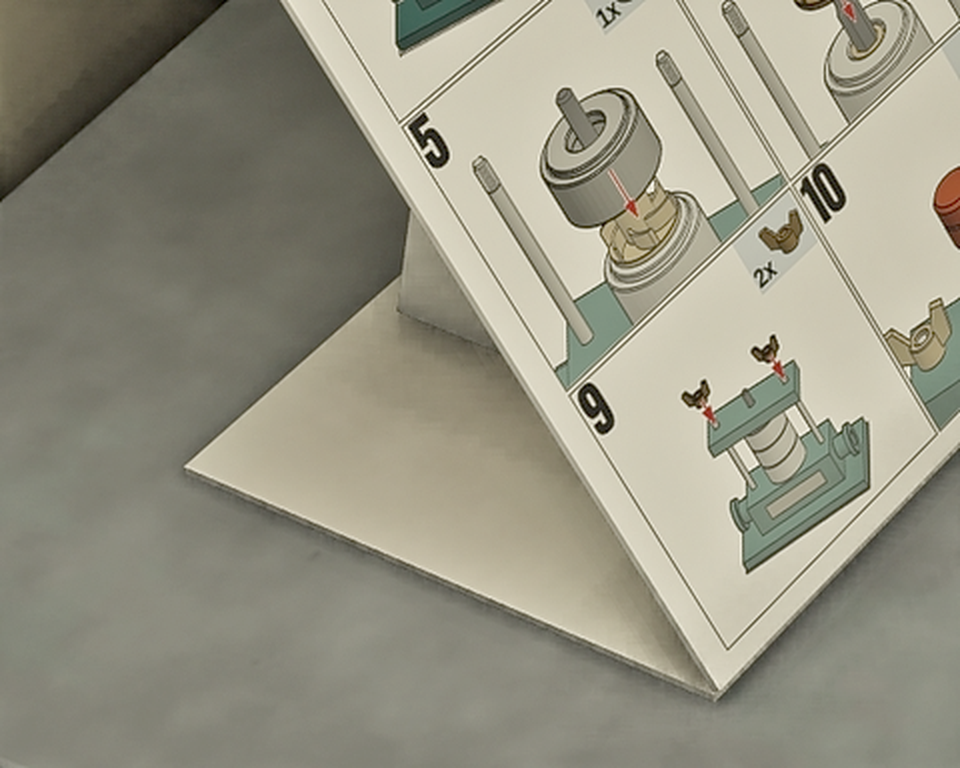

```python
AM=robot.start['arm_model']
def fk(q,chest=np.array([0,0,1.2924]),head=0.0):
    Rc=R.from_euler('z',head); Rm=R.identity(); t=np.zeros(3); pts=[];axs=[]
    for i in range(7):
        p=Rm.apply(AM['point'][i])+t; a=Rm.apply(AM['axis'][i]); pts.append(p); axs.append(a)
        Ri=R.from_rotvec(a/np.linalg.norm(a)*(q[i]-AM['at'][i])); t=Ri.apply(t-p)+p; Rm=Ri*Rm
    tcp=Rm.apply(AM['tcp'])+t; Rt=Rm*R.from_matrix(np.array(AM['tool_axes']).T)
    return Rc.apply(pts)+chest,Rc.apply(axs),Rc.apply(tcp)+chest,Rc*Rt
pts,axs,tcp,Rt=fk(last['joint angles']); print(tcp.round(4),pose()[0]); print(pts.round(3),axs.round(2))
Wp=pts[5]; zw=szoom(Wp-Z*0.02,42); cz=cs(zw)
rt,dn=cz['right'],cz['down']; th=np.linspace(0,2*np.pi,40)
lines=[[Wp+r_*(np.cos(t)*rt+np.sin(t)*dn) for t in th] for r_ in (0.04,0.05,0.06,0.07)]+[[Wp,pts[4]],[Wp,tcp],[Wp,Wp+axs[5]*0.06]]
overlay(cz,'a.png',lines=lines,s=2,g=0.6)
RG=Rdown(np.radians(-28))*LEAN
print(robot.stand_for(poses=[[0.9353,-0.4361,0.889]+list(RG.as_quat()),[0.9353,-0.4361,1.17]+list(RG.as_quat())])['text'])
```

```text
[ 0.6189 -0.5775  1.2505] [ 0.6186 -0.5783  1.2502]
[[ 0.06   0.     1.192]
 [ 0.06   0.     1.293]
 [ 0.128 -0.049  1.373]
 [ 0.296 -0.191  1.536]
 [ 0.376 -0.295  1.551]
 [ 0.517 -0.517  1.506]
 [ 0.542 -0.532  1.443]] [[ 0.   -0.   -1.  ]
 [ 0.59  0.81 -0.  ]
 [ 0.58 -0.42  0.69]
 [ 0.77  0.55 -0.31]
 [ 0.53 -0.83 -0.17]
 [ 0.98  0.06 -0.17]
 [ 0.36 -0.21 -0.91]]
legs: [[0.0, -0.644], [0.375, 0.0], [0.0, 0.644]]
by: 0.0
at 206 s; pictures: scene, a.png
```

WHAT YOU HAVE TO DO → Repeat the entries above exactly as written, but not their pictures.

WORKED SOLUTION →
```python
AM=robot.start['arm_model']
def fk(q,chest=np.array([0,0,1.2924]),head=0.0):
    Rc=R.from_euler('z',head); Rm=R.identity(); t=np.zeros(3); pts=[];axs=[]
    for i in range(7):
        p=Rm.apply(AM['point'][i])+t; a=Rm.apply(AM['axis'][i]); pts.append(p); axs.append(a)
        Ri=R.from_rotvec(a/np.linalg.norm(a)*(q[i]-AM['at'][i])); t=Ri.apply(t-p)+p; Rm=Ri*Rm
    tcp=Rm.apply(AM['tcp'])+t; Rt=Rm*R.from_matrix(np.array(AM['tool_axes']).T)
    return Rc.apply(pts)+chest,Rc.apply(axs),Rc.apply(tcp)+chest,Rc*Rt
pts,axs,tcp,Rt=fk(last['joint angles']); print(tcp.round(4),pose()[0]); print(pts.round(3),axs.round(2))
Wp=pts[5]; zw=szoom(Wp-Z*0.02,42); cz=cs(zw)
rt,dn=cz['right'],cz['down']; th=np.linspace(0,2*np.pi,40)
lines=[[Wp+r_*(np.cos(t)*rt+np.sin(t)*dn) for t in th] for r_ in (0.04,0.05,0.06,0.07)]+[[Wp,pts[4]],[Wp,tcp],[Wp,Wp+axs[5]*0.06]]
overlay(cz,'a.png',lines=lines,s=2,g=0.6)
RG=Rdown(np.radians(-28))*LEAN
print(robot.stand_for(poses=[[0.9353,-0.4361,0.889]+list(RG.as_quat()),[0.9353,-0.4361,1.17]+list(RG.as_quat())])['text'])
```

```text
[ 0.6189 -0.5775  1.2505] [ 0.6186 -0.5783  1.2502]
[[ 0.06   0.     1.192]
 [ 0.06   0.     1.293]
 [ 0.128 -0.049  1.373]
 [ 0.296 -0.191  1.536]
 [ 0.376 -0.295  1.551]
 [ 0.517 -0.517  1.506]
 [ 0.542 -0.532  1.443]] [[ 0.   -0.   -1.  ]
 [ 0.59  0.81 -0.  ]
 [ 0.58 -0.42  0.69]
 [ 0.77  0.55 -0.31]
 [ 0.53 -0.83 -0.17]
 [ 0.98  0.06 -0.17]
 [ 0.36 -0.21 -0.91]]
legs: [[0.0, -0.644], [0.375, 0.0], [0.0, 0.644]]
by: 0.0
at 206 s; pictures: scene, a.png
```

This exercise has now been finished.